Hybridization is today seen as an increasingly important feature of knowledge production, even with the creation of second‐generation hybrid disciplines, especially in the natural sciences. An example is neuroendocrinology, which is a hybrid of endocrinology and neurophysiology 2.

These facts question traditional metaphors and images of knowledge, for instance, a tree with different branches as represented by Francis Bacon in the 16th century, which emphasize the foundation and unity of knowledge and science. Owing to its growing complexity, the way knowledge is represented makes use of nonlinear images, such as the rhizome, which is typified by a dynamic connectivity (any point can be connected to any other), and is not organized around a central root or hierarchical axis but has multiple entryways 2.

Different ways of going beyond disciplinarity

As already mentioned, the limits of the disciplinary organization of knowledge are also revealed by an increasing appeal to alternative approaches, namely multidisciplinarity, interdisciplinarity and transdisciplinarity.
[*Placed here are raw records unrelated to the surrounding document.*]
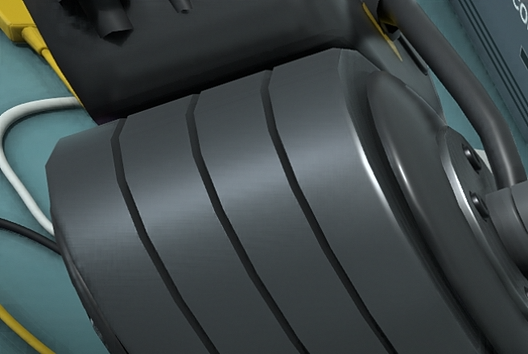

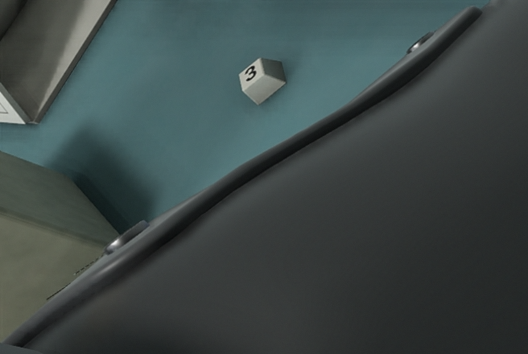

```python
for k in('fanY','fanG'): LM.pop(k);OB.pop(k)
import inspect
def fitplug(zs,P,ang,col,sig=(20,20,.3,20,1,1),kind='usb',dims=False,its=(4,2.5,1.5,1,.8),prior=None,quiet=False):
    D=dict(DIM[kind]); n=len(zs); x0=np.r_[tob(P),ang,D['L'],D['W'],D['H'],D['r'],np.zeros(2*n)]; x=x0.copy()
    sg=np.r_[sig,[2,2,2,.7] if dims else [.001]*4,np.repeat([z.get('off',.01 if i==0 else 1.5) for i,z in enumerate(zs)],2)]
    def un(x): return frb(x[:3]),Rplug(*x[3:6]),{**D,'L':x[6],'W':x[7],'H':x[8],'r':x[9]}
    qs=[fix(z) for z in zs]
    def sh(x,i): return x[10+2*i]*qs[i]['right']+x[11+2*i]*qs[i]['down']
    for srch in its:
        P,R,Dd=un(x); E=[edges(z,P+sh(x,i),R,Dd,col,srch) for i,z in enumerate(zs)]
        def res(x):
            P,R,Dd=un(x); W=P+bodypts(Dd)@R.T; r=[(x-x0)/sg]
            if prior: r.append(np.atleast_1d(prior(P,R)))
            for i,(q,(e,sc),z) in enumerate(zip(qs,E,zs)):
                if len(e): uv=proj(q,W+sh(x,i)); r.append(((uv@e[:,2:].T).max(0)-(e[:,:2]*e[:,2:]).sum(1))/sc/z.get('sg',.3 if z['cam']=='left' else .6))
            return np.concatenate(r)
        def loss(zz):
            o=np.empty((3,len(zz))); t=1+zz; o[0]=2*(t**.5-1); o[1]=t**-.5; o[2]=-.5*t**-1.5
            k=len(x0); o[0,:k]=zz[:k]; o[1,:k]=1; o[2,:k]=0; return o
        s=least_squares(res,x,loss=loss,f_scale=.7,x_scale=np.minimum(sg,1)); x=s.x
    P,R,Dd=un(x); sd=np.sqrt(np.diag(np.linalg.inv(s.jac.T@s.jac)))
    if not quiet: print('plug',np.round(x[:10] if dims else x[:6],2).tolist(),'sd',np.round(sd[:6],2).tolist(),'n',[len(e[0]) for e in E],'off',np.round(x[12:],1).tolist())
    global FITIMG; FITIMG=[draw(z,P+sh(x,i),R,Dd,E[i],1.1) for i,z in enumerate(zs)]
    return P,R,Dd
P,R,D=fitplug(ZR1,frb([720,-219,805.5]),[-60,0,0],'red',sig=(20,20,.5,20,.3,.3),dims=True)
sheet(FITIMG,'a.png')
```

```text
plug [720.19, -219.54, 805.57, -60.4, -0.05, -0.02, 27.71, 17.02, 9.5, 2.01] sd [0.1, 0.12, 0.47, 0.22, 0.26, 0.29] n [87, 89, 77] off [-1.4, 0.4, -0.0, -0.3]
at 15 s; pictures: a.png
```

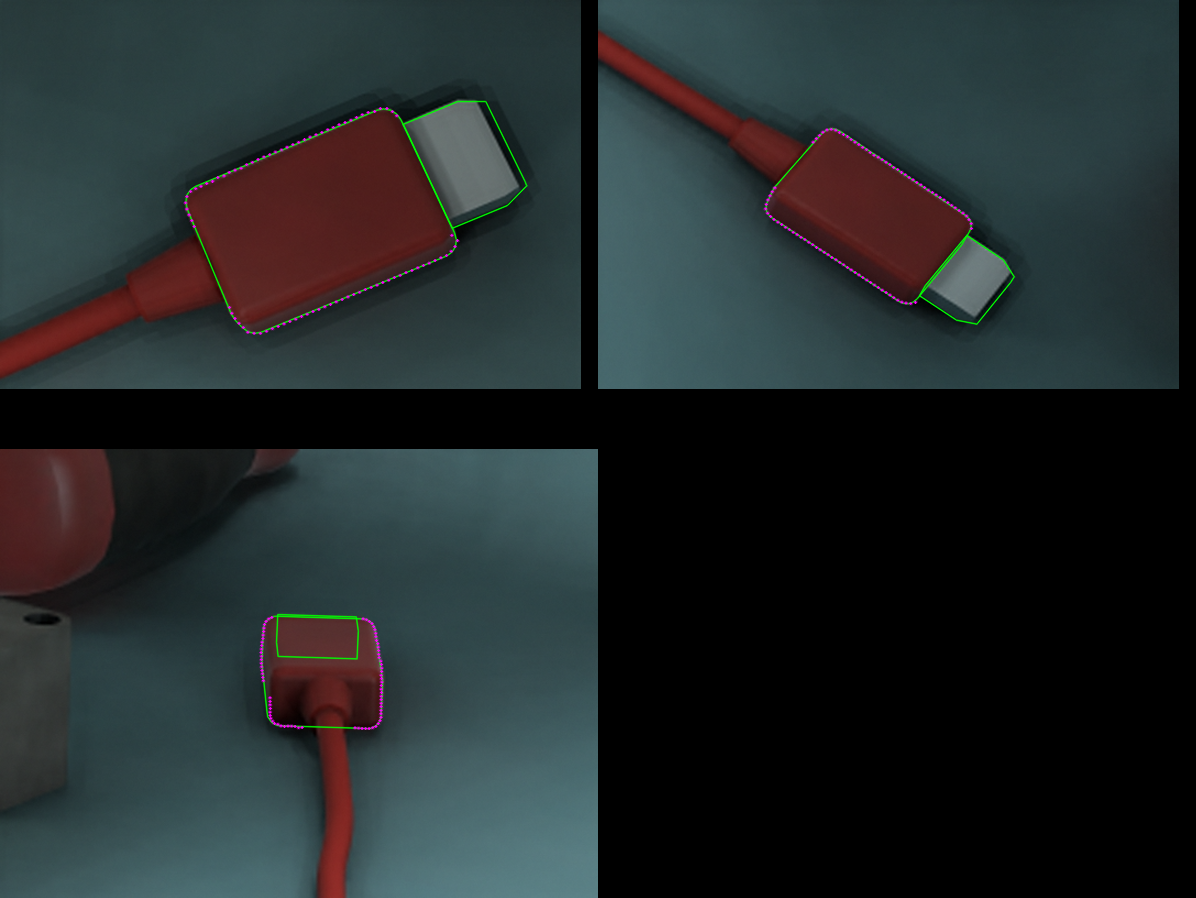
What these have in common is that they all aim to relate people who have been trained in distinct disciplinary environments, and have diverse expertise. However, multidisciplinarity, interdisciplinarity and transdisciplinarity use different strategies and usually have diverging purposes and implications.

In multidisciplinarity, different specialists come to investigate a common issue, which is nowadays common in many research projects. An enriched view is gained by using tools and information from multiple disciplines. However, disciplinary boundaries are still maintained. Actually, multidisciplinarity juxtaposes disciplines, combining them in an additive way and with little cross‐fertilization, that is, without an overall framework for integrating the different perspectives. The likely outcome of a multidisciplinary project is a collection of yet separated research strategies and products.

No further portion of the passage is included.